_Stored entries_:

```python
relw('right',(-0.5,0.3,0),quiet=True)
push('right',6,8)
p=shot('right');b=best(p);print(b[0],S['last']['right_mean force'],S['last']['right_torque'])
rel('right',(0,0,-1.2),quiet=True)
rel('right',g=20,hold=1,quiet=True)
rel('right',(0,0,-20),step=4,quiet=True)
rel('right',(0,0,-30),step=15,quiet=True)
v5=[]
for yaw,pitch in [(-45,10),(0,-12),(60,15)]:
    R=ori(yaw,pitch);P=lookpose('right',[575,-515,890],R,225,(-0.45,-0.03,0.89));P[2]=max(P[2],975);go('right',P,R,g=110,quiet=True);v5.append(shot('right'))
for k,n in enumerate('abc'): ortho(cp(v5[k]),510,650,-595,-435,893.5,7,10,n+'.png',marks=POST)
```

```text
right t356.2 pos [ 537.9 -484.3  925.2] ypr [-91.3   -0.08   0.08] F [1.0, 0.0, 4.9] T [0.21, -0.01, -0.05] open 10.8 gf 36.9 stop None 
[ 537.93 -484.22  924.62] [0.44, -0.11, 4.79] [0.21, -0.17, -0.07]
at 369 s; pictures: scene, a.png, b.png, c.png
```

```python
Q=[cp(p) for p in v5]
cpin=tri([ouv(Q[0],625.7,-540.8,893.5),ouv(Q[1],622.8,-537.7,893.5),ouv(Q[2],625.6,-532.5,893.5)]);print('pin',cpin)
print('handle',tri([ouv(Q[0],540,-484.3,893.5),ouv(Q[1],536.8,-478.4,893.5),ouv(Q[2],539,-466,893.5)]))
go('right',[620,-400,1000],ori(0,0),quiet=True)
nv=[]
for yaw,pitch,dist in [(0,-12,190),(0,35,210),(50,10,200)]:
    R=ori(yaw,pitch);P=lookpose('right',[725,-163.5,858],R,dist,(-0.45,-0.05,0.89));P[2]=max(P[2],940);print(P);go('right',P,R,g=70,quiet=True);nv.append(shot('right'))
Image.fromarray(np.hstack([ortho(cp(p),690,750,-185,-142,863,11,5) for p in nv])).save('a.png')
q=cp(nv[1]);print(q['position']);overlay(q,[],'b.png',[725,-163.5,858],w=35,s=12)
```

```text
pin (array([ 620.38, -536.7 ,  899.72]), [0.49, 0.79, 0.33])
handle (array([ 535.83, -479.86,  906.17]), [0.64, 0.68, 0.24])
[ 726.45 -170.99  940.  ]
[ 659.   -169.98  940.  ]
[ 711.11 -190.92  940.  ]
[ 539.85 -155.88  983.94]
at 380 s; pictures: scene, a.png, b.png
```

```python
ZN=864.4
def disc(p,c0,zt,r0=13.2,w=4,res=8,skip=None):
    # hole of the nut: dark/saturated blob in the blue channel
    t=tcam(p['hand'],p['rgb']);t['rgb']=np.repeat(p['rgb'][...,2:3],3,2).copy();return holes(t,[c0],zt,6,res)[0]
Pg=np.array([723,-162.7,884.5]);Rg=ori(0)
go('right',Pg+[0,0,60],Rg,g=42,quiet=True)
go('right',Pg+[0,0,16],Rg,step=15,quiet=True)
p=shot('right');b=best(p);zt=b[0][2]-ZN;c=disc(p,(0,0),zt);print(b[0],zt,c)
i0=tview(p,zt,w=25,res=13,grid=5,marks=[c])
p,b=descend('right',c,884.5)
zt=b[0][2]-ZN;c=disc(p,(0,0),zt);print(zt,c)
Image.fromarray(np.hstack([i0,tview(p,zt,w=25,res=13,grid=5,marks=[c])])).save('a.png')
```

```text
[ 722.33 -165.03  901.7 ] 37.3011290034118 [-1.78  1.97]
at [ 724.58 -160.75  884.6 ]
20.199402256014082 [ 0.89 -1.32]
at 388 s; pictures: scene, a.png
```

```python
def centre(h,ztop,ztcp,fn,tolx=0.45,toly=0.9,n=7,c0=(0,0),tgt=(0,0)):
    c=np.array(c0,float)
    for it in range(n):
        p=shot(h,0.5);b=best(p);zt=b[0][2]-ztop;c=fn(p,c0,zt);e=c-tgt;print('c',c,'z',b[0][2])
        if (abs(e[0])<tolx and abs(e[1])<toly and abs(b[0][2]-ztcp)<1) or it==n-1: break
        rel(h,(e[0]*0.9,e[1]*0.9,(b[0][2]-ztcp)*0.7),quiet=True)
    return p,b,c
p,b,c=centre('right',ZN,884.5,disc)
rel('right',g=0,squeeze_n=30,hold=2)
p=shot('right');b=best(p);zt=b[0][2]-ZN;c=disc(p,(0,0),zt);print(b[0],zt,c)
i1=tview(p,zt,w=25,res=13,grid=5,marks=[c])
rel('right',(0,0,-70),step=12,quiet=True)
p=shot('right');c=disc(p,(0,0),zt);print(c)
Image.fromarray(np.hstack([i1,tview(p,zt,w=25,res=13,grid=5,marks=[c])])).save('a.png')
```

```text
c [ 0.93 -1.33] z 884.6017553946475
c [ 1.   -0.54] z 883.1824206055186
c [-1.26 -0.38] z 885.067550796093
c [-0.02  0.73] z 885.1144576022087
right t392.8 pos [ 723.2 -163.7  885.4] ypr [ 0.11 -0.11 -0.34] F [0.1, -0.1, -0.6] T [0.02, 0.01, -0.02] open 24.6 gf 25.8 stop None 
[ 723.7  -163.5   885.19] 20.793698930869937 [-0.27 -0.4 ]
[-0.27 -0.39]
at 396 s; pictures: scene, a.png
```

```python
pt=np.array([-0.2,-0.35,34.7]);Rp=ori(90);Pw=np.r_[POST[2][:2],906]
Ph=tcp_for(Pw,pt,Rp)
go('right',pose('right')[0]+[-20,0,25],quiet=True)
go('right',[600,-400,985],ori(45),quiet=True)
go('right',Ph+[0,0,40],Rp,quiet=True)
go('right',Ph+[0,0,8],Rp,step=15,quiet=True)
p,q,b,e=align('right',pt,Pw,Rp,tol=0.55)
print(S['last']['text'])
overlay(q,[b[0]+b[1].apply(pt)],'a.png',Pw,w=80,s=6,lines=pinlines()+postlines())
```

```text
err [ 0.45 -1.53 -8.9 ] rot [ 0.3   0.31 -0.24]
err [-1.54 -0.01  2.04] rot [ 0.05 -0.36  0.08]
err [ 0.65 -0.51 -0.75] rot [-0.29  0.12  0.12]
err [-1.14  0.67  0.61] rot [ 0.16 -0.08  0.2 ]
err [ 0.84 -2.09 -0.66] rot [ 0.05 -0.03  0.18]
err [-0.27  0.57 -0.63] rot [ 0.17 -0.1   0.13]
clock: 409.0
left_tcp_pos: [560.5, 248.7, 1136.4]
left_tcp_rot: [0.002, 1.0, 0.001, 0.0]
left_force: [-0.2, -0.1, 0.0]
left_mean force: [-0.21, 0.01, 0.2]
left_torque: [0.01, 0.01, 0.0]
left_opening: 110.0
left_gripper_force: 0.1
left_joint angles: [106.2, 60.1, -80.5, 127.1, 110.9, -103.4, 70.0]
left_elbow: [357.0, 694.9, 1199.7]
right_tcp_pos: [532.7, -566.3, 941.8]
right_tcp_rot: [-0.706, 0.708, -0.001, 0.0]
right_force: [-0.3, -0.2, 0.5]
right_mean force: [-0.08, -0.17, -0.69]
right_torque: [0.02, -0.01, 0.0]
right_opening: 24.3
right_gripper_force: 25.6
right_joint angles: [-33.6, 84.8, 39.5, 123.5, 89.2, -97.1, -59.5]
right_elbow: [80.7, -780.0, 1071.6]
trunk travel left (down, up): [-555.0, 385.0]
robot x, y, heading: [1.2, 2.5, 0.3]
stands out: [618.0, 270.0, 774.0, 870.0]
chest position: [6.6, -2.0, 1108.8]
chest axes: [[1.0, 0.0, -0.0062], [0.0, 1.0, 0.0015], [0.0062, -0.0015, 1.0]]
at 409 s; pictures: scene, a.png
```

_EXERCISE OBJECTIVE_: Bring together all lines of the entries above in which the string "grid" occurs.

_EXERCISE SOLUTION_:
i0=tview(p,zt,w=25,res=13,grid=5,marks=[c])
Image.fromarray(np.hstack([i0,tview(p,zt,w=25,res=13,grid=5,marks=[c])])).save('a.png')
i1=tview(p,zt,w=25,res=13,grid=5,marks=[c])
Image.fromarray(np.hstack([i1,tview(p,zt,w=25,res=13,grid=5,marks=[c])])).save('a.png')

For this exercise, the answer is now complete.